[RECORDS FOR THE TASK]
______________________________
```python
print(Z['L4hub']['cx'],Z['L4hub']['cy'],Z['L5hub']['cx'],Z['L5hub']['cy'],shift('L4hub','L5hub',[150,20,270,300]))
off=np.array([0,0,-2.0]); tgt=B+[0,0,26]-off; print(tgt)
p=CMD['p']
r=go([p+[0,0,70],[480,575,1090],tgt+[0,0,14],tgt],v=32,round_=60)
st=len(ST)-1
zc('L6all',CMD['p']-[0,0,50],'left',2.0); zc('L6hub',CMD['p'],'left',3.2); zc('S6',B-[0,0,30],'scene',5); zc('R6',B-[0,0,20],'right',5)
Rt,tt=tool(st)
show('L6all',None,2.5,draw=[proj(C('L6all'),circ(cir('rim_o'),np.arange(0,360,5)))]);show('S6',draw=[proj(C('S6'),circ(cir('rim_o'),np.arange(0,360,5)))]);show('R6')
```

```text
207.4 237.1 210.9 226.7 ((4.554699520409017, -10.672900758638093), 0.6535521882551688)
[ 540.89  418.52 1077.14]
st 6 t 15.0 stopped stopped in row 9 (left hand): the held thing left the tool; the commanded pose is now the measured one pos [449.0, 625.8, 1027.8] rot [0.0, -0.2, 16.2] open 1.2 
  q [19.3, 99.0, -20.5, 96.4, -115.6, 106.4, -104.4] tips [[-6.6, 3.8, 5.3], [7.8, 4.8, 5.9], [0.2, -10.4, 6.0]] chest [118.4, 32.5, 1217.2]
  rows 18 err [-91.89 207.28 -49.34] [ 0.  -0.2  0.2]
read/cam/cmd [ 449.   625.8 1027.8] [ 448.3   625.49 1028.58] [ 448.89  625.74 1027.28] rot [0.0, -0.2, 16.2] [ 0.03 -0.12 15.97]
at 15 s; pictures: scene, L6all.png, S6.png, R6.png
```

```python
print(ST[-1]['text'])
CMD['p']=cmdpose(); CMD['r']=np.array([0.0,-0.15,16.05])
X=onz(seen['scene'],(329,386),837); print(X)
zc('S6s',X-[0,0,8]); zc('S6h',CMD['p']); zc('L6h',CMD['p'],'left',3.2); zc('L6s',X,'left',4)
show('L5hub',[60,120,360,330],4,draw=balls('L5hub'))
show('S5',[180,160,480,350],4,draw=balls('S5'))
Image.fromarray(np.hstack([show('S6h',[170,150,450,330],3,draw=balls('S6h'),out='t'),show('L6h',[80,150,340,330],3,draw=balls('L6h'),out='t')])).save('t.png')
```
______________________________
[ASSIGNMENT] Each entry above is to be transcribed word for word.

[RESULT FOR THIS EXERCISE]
```python
print(Z['L4hub']['cx'],Z['L4hub']['cy'],Z['L5hub']['cx'],Z['L5hub']['cy'],shift('L4hub','L5hub',[150,20,270,300]))
off=np.array([0,0,-2.0]); tgt=B+[0,0,26]-off; print(tgt)
p=CMD['p']
r=go([p+[0,0,70],[480,575,1090],tgt+[0,0,14],tgt],v=32,round_=60)
st=len(ST)-1
zc('L6all',CMD['p']-[0,0,50],'left',2.0); zc('L6hub',CMD['p'],'left',3.2); zc('S6',B-[0,0,30],'scene',5); zc('R6',B-[0,0,20],'right',5)
Rt,tt=tool(st)
show('L6all',None,2.5,draw=[proj(C('L6all'),circ(cir('rim_o'),np.arange(0,360,5)))]);show('S6',draw=[proj(C('S6'),circ(cir('rim_o'),np.arange(0,360,5)))]);show('R6')
```

```text
207.4 237.1 210.9 226.7 ((4.554699520409017, -10.672900758638093), 0.6535521882551688)
[ 540.89  418.52 1077.14]
st 6 t 15.0 stopped stopped in row 9 (left hand): the held thing left the tool; the commanded pose is now the measured one pos [449.0, 625.8, 1027.8] rot [0.0, -0.2, 16.2] open 1.2 
  q [19.3, 99.0, -20.5, 96.4, -115.6, 106.4, -104.4] tips [[-6.6, 3.8, 5.3], [7.8, 4.8, 5.9], [0.2, -10.4, 6.0]] chest [118.4, 32.5, 1217.2]
  rows 18 err [-91.89 207.28 -49.34] [ 0.  -0.2  0.2]
read/cam/cmd [ 449.   625.8 1027.8] [ 448.3   625.49 1028.58] [ 448.89  625.74 1027.28] rot [0.0, -0.2, 16.2] [ 0.03 -0.12 15.97]
at 15 s; pictures: scene, L6all.png, S6.png, R6.png
```

```python
print(ST[-1]['text'])
CMD['p']=cmdpose(); CMD['r']=np.array([0.0,-0.15,16.05])
X=onz(seen['scene'],(329,386),837); print(X)
zc('S6s',X-[0,0,8]); zc('S6h',CMD['p']); zc('L6h',CMD['p'],'left',3.2); zc('L6s',X,'left',4)
show('L5hub',[60,120,360,330],4,draw=balls('L5hub'))
show('S5',[180,160,480,350],4,draw=balls('S5'))
Image.fromarray(np.hstack([show('S6h',[170,150,450,330],3,draw=balls('S6h'),out='t'),show('L6h',[80,150,340,330],3,draw=balls('L6h'),out='t')])).save('t.png')
```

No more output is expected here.